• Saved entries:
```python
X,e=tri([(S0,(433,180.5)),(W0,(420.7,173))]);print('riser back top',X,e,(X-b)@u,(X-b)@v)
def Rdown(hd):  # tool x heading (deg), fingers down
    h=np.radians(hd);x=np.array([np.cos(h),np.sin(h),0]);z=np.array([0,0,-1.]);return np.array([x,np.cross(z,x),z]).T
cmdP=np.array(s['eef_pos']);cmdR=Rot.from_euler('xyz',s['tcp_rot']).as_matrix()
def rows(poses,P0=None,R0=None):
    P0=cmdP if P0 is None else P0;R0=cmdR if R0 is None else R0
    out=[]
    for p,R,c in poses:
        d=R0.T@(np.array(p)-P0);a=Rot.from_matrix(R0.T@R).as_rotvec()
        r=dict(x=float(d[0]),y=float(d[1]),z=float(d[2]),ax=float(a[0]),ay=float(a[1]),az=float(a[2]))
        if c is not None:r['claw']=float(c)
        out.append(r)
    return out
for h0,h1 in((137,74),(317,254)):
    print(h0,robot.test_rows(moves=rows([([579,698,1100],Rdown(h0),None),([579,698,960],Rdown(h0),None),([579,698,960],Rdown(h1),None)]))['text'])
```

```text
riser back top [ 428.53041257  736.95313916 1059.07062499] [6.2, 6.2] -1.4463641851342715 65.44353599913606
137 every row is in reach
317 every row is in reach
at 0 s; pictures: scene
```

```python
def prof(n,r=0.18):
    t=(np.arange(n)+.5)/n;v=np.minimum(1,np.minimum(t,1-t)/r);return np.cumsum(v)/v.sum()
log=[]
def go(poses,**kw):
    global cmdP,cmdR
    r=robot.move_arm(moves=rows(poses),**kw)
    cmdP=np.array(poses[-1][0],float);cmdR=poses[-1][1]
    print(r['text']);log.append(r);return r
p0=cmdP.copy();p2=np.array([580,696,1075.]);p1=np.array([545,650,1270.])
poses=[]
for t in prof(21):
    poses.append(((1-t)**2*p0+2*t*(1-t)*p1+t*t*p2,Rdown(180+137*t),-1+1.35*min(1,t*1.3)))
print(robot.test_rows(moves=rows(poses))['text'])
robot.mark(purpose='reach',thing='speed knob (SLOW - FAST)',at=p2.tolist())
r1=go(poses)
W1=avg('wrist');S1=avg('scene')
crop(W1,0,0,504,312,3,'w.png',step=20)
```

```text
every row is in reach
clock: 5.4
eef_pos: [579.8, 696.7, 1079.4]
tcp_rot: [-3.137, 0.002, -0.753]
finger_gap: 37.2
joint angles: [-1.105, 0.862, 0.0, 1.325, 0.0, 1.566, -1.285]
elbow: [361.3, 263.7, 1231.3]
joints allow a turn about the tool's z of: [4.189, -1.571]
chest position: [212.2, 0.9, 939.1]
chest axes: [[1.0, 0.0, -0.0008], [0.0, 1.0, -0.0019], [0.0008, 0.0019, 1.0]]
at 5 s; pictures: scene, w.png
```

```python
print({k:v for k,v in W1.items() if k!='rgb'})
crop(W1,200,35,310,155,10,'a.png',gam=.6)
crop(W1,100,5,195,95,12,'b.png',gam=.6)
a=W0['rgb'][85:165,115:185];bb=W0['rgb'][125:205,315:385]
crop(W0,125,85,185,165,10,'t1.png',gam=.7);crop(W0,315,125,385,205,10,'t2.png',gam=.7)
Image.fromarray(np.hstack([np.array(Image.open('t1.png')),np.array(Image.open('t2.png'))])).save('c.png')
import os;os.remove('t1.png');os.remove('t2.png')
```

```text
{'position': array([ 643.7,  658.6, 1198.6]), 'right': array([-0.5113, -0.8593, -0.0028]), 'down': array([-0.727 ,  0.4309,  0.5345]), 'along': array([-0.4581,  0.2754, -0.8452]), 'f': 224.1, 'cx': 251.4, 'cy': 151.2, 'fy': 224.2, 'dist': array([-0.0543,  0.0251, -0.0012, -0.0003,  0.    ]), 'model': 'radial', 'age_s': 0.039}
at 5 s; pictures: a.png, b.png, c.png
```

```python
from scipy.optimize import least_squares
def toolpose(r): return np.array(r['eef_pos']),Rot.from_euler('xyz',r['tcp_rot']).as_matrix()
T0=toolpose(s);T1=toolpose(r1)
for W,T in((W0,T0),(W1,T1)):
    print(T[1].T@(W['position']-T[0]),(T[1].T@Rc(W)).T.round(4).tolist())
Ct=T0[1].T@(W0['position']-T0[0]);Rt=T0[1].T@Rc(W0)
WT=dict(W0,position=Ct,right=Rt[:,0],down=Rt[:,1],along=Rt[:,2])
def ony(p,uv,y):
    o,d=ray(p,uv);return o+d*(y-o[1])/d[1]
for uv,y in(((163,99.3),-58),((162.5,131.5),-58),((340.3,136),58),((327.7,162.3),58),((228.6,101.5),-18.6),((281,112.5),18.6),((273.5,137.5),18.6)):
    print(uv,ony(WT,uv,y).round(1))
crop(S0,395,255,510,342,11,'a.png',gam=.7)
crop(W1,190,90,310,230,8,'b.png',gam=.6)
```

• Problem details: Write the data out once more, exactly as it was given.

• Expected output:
```python
X,e=tri([(S0,(433,180.5)),(W0,(420.7,173))]);print('riser back top',X,e,(X-b)@u,(X-b)@v)
def Rdown(hd):  # tool x heading (deg), fingers down
    h=np.radians(hd);x=np.array([np.cos(h),np.sin(h),0]);z=np.array([0,0,-1.]);return np.array([x,np.cross(z,x),z]).T
cmdP=np.array(s['eef_pos']);cmdR=Rot.from_euler('xyz',s['tcp_rot']).as_matrix()
def rows(poses,P0=None,R0=None):
    P0=cmdP if P0 is None else P0;R0=cmdR if R0 is None else R0
    out=[]
    for p,R,c in poses:
        d=R0.T@(np.array(p)-P0);a=Rot.from_matrix(R0.T@R).as_rotvec()
        r=dict(x=float(d[0]),y=float(d[1]),z=float(d[2]),ax=float(a[0]),ay=float(a[1]),az=float(a[2]))
        if c is not None:r['claw']=float(c)
        out.append(r)
    return out
for h0,h1 in((137,74),(317,254)):
    print(h0,robot.test_rows(moves=rows([([579,698,1100],Rdown(h0),None),([579,698,960],Rdown(h0),None),([579,698,960],Rdown(h1),None)]))['text'])
```

```text
riser back top [ 428.53041257  736.95313916 1059.07062499] [6.2, 6.2] -1.4463641851342715 65.44353599913606
137 every row is in reach
317 every row is in reach
at 0 s; pictures: scene
```

```python
def prof(n,r=0.18):
    t=(np.arange(n)+.5)/n;v=np.minimum(1,np.minimum(t,1-t)/r);return np.cumsum(v)/v.sum()
log=[]
def go(poses,**kw):
    global cmdP,cmdR
    r=robot.move_arm(moves=rows(poses),**kw)
    cmdP=np.array(poses[-1][0],float);cmdR=poses[-1][1]
    print(r['text']);log.append(r);return r
p0=cmdP.copy();p2=np.array([580,696,1075.]);p1=np.array([545,650,1270.])
poses=[]
for t in prof(21):
    poses.append(((1-t)**2*p0+2*t*(1-t)*p1+t*t*p2,Rdown(180+137*t),-1+1.35*min(1,t*1.3)))
print(robot.test_rows(moves=rows(poses))['text'])
robot.mark(purpose='reach',thing='speed knob (SLOW - FAST)',at=p2.tolist())
r1=go(poses)
W1=avg('wrist');S1=avg('scene')
crop(W1,0,0,504,312,3,'w.png',step=20)
```

```text
every row is in reach
clock: 5.4
eef_pos: [579.8, 696.7, 1079.4]
tcp_rot: [-3.137, 0.002, -0.753]
finger_gap: 37.2
joint angles: [-1.105, 0.862, 0.0, 1.325, 0.0, 1.566, -1.285]
elbow: [361.3, 263.7, 1231.3]
joints allow a turn about the tool's z of: [4.189, -1.571]
chest position: [212.2, 0.9, 939.1]
chest axes: [[1.0, 0.0, -0.0008], [0.0, 1.0, -0.0019], [0.0008, 0.0019, 1.0]]
at 5 s; pictures: scene, w.png
```

```python
print({k:v for k,v in W1.items() if k!='rgb'})
crop(W1,200,35,310,155,10,'a.png',gam=.6)
crop(W1,100,5,195,95,12,'b.png',gam=.6)
a=W0['rgb'][85:165,115:185];bb=W0['rgb'][125:205,315:385]
crop(W0,125,85,185,165,10,'t1.png',gam=.7);crop(W0,315,125,385,205,10,'t2.png',gam=.7)
Image.fromarray(np.hstack([np.array(Image.open('t1.png')),np.array(Image.open('t2.png'))])).save('c.png')
import os;os.remove('t1.png');os.remove('t2.png')
```

```text
{'position': array([ 643.7,  658.6, 1198.6]), 'right': array([-0.5113, -0.8593, -0.0028]), 'down': array([-0.727 ,  0.4309,  0.5345]), 'along': array([-0.4581,  0.2754, -0.8452]), 'f': 224.1, 'cx': 251.4, 'cy': 151.2, 'fy': 224.2, 'dist': array([-0.0543,  0.0251, -0.0012, -0.0003,  0.    ]), 'model': 'radial', 'age_s': 0.039}
at 5 s; pictures: a.png, b.png, c.png
```

```python
from scipy.optimize import least_squares
def toolpose(r): return np.array(r['eef_pos']),Rot.from_euler('xyz',r['tcp_rot']).as_matrix()
T0=toolpose(s);T1=toolpose(r1)
for W,T in((W0,T0),(W1,T1)):
    print(T[1].T@(W['position']-T[0]),(T[1].T@Rc(W)).T.round(4).tolist())
Ct=T0[1].T@(W0['position']-T0[0]);Rt=T0[1].T@Rc(W0)
WT=dict(W0,position=Ct,right=Rt[:,0],down=Rt[:,1],along=Rt[:,2])
def ony(p,uv,y):
    o,d=ray(p,uv);return o+d*(y-o[1])/d[1]
for uv,y in(((163,99.3),-58),((162.5,131.5),-58),((340.3,136),58),((327.7,162.3),58),((228.6,101.5),-18.6),((281,112.5),18.6),((273.5,137.5),18.6)):
    print(uv,ony(WT,uv,y).round(1))
crop(S0,395,255,510,342,11,'a.png',gam=.7)
crop(W1,190,90,310,230,8,'b.png',gam=.6)
```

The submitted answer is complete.